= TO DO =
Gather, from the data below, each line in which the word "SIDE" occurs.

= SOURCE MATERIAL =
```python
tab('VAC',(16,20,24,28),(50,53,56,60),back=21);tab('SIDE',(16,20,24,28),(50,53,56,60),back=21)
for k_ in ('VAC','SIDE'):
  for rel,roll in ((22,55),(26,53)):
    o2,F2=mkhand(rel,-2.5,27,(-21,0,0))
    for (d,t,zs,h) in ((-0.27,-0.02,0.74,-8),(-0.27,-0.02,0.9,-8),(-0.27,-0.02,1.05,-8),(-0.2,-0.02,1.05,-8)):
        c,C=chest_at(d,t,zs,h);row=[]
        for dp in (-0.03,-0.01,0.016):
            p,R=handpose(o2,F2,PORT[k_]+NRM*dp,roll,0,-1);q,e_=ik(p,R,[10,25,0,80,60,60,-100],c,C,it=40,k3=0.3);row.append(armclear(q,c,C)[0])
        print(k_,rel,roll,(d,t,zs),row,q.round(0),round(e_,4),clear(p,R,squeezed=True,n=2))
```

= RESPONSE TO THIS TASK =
tab('VAC',(16,20,24,28),(50,53,56,60),back=21);tab('SIDE',(16,20,24,28),(50,53,56,60),back=21)
for k_ in ('VAC','SIDE'):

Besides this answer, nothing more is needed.